The most significant component of muscle spasm is pain. Painful impulses activate alpha and gamma motor neurons of the anterior horns, which increases the spastic contraction of the muscle innervated by this segment of the spinal cord. At the same time, muscle spasm that occurs during the sensorimotor reflex increases the stimulation of the muscle's nociceptors. Thus, according to the negative feedback mechanism, a vicious circle is formed: spasm - pain - spasm - pain.

In addition, local ischemia develops in spasmodic muscles, since algogenic chemicals (bradykinin, prostaglandins, serotonin, leukotrienes, etc.) have a pronounced effect on the vessels, causing vasogenic tissue edema. Under these conditions, substance “P” is released from the terminals of type “C” sensory fibers, as well as the release of vasoactive amines and increased microcirculatory disorders.

Data on the central cholinergic mechanisms of muscle tone regulation are also of interest. Renshaw cells have been shown to be activated by acetylcholine through both motor neuron collaterals and the reticulospinal system.

M. Schieppati et al., (1989) found that pharmacological activation of central cholinergic systems significantly reduces the excitability of alpha motor neurons by increasing the activity of Renshaw cells.

IN last years researchers in the regulation of muscle tone attach great importance to the role of descending adrenergic supraspinal pathways starting in the locus coeruleus. Anatomically, these formations are closely related to the spinal structures, especially to the anterior horns of the spinal cord. Norepinephrine, released from the bulbospinal fiber terminals, activates adrenergic receptors located in interneurons, primary afferent terminals and motor neurons and simultaneously acts on alpha and beta adrenergic receptors in the spinal cord (D. Jones et al., 1982). Numerous axons of pain sensitivity approach the nuclear formations of the reticular formation of the trunk. Based on information entering the reticular formation of the brain stem, somatic and visceral reflexes are built.
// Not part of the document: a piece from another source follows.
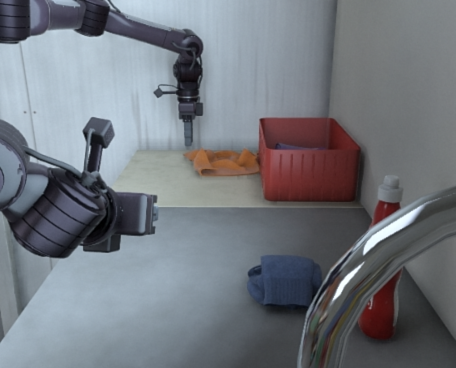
From the nuclear formations of the reticular formation, connections are formed with the thalamus, hypothalamus, basal ganglia and limbic system, which ensure the implementation of neuroendocrine and affective manifestations of pain, which is especially important in chronic pain syndromes.
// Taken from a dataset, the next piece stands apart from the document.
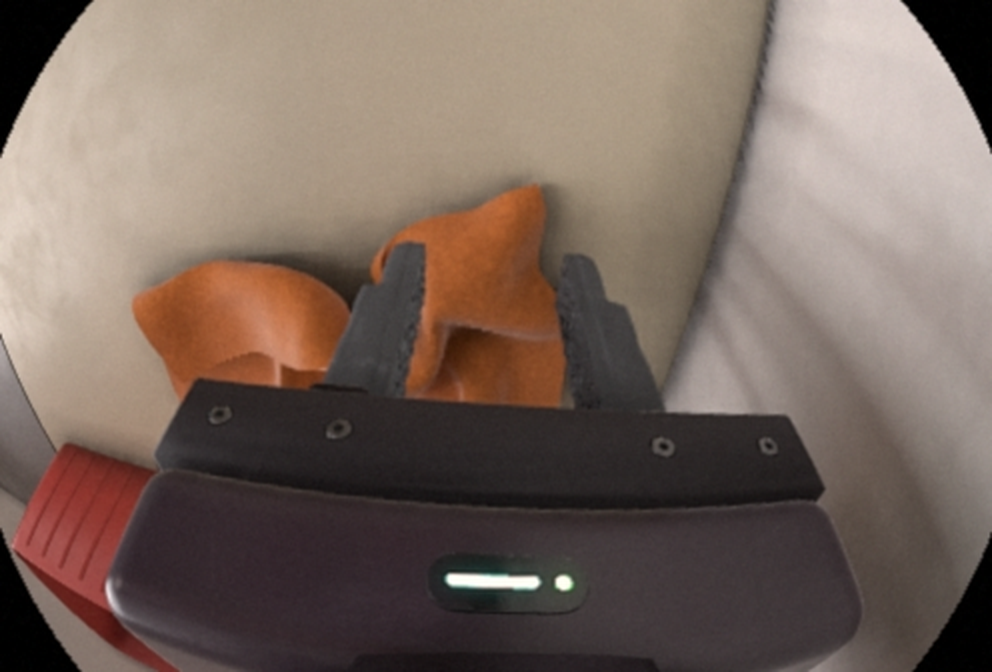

As a result, the resulting vicious circle includes muscle spasm, pain, local ischemia, and degenerative changes, which self-support each other, reinforcing the root cause of pathological changes.
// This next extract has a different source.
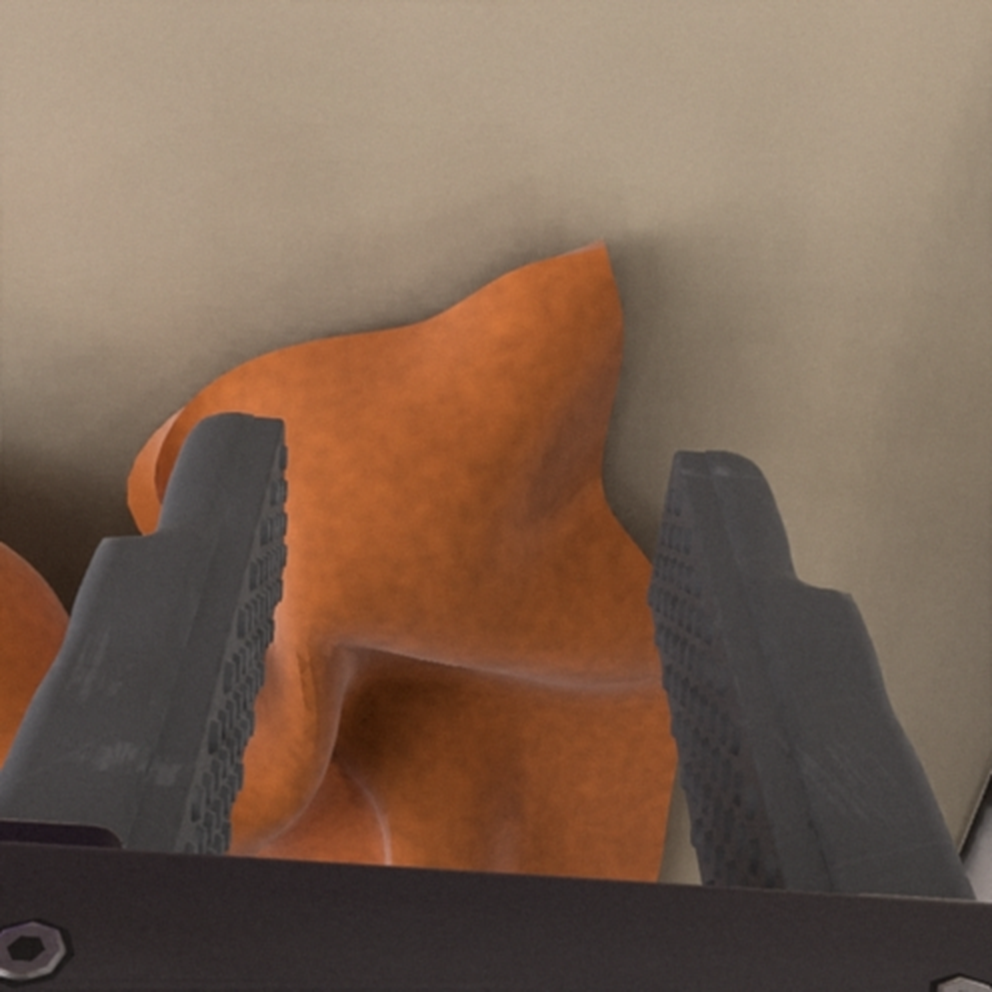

It should be borne in mind that the more components of this vicious circle that are targeted in treatment, the higher the likelihood of its success. Therefore, modern requirements for muscle relaxant therapy are: the power of the muscle relaxant effect, its selectivity, the presence of anticonvulsant and anticlonic effects, the power of the analgesic effect, as well as the safety and availability of a wide therapeutic range of doses of the drug.

According to modern concepts, most muscle relaxants act on transmitters or neuromodulators of the central nervous system. The effects may include suppression of excitatory mediators (aspartate and glutamate) and/or enhancement of inhibitory processes (GABA, glycine).